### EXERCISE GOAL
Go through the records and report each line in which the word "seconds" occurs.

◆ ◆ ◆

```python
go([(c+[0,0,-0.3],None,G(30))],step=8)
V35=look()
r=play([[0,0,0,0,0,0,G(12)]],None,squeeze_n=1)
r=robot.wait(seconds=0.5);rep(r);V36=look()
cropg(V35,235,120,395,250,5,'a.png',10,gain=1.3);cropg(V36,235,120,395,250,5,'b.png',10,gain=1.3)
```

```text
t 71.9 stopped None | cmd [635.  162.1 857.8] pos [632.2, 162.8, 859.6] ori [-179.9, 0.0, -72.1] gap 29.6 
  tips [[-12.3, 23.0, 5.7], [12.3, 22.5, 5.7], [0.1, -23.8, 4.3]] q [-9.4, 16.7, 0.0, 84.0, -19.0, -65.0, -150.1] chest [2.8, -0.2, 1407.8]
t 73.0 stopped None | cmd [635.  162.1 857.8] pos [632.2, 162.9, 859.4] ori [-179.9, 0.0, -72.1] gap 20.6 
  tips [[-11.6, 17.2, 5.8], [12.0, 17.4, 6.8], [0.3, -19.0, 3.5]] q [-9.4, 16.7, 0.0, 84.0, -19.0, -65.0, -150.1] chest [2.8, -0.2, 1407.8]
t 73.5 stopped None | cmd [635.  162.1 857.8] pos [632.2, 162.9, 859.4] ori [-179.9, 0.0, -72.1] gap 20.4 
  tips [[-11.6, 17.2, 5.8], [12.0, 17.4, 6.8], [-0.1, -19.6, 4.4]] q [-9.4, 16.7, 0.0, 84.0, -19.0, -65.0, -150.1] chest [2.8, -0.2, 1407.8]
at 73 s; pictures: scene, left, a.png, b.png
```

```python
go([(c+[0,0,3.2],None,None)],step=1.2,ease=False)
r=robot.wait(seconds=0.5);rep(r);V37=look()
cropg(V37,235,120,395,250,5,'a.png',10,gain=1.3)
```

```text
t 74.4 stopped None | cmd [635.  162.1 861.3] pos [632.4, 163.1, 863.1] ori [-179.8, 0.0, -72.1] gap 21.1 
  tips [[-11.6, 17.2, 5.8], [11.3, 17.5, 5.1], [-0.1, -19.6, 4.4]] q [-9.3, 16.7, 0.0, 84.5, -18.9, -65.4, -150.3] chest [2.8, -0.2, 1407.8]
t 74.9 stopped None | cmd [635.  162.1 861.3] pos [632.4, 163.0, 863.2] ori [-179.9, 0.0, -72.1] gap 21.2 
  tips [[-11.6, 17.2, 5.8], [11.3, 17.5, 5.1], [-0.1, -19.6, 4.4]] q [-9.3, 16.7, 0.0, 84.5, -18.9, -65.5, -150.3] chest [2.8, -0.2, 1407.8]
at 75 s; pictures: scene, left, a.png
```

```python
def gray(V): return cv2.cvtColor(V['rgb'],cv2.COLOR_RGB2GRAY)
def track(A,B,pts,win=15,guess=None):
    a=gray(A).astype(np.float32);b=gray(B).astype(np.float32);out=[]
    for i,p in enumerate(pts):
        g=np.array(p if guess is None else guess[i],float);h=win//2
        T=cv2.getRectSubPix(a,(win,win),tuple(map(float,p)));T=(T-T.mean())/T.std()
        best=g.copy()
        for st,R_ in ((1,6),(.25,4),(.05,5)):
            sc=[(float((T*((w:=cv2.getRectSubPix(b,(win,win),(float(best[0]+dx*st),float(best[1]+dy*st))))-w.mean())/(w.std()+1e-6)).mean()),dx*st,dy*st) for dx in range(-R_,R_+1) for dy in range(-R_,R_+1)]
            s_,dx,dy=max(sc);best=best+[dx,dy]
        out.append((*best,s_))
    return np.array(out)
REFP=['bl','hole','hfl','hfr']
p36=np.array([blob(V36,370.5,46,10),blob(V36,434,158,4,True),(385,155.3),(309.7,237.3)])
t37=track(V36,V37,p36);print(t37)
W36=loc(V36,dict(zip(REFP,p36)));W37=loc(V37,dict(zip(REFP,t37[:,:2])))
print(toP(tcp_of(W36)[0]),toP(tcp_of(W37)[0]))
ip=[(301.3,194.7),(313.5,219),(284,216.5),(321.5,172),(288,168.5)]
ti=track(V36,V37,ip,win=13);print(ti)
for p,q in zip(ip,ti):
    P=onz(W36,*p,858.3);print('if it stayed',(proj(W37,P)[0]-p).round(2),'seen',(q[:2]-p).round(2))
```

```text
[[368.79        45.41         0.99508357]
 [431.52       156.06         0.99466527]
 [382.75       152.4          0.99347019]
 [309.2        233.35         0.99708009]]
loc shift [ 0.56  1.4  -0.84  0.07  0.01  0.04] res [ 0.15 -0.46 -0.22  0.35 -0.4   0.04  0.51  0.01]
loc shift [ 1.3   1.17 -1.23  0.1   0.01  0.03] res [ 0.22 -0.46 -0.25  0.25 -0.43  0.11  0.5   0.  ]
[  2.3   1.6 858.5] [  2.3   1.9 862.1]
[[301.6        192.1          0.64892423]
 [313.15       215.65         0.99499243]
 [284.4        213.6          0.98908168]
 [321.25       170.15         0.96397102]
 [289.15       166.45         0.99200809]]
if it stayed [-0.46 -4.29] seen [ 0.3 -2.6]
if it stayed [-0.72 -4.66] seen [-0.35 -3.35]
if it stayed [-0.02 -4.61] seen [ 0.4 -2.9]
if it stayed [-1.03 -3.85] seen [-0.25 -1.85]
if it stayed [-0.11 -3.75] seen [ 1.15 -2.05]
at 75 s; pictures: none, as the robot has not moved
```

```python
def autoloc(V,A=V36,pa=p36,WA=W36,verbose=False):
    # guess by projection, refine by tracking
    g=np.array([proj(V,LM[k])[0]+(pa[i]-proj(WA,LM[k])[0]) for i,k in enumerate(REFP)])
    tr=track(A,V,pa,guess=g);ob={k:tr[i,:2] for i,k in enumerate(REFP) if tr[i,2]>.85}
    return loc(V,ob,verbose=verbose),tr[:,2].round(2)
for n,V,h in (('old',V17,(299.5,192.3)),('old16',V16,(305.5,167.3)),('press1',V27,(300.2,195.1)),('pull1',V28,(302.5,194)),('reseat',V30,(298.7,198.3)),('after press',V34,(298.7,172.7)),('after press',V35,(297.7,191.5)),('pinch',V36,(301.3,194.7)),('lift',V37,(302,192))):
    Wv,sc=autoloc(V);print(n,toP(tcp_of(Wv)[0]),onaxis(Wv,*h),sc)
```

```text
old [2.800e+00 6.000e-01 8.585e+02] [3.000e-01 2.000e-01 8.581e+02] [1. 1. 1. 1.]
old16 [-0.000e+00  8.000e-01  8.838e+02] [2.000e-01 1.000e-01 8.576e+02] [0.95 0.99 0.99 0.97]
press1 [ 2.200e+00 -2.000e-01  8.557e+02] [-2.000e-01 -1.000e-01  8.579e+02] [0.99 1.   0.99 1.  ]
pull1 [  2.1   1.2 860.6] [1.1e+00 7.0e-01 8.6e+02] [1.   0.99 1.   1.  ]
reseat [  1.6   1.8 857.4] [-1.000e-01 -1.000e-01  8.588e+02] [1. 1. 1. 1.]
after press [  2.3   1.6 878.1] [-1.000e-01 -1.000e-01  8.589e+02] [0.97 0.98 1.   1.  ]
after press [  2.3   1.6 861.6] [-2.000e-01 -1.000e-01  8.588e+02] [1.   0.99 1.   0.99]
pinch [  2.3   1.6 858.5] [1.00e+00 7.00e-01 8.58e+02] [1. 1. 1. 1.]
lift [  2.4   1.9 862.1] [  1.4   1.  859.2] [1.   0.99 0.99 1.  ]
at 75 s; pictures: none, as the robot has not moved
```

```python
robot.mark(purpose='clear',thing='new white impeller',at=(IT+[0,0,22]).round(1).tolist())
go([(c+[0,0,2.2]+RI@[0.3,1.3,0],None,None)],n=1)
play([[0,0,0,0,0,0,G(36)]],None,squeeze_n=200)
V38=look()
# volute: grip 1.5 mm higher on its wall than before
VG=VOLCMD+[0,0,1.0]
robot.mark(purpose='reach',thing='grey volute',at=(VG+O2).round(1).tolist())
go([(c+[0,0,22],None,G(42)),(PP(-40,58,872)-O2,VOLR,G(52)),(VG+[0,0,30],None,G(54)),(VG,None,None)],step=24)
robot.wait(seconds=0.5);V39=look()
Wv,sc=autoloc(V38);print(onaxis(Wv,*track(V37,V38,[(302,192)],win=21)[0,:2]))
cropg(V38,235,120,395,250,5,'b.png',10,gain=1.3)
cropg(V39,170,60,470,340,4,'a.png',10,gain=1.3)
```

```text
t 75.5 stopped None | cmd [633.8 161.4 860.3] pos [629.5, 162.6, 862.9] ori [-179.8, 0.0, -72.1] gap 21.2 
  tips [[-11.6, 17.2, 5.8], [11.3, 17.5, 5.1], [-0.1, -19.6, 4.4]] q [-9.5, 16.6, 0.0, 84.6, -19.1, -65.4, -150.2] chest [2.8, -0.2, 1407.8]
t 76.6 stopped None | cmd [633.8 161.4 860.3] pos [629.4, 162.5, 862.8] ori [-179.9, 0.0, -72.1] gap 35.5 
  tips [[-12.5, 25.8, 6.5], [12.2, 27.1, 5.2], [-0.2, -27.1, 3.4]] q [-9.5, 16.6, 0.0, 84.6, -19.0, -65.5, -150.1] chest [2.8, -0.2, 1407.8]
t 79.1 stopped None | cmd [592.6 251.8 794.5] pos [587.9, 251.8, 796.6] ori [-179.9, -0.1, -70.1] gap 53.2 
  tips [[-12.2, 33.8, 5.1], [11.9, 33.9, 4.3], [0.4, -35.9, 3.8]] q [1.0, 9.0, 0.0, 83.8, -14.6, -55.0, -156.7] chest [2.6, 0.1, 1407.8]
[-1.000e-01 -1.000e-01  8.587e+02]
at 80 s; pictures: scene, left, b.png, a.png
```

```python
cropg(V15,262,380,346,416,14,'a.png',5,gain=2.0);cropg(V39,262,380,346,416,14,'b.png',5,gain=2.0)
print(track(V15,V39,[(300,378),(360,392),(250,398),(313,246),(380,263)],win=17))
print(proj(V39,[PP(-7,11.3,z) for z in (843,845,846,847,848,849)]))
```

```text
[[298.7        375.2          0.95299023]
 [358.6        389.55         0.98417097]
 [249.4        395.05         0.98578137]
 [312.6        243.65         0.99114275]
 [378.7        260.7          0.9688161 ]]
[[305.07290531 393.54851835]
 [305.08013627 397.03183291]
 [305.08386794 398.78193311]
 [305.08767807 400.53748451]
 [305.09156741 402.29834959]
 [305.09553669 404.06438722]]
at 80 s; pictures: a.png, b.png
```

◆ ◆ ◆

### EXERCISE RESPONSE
r=robot.wait(seconds=0.5);rep(r);V36=look()
r=robot.wait(seconds=0.5);rep(r);V37=look()
robot.wait(seconds=0.5);V39=look()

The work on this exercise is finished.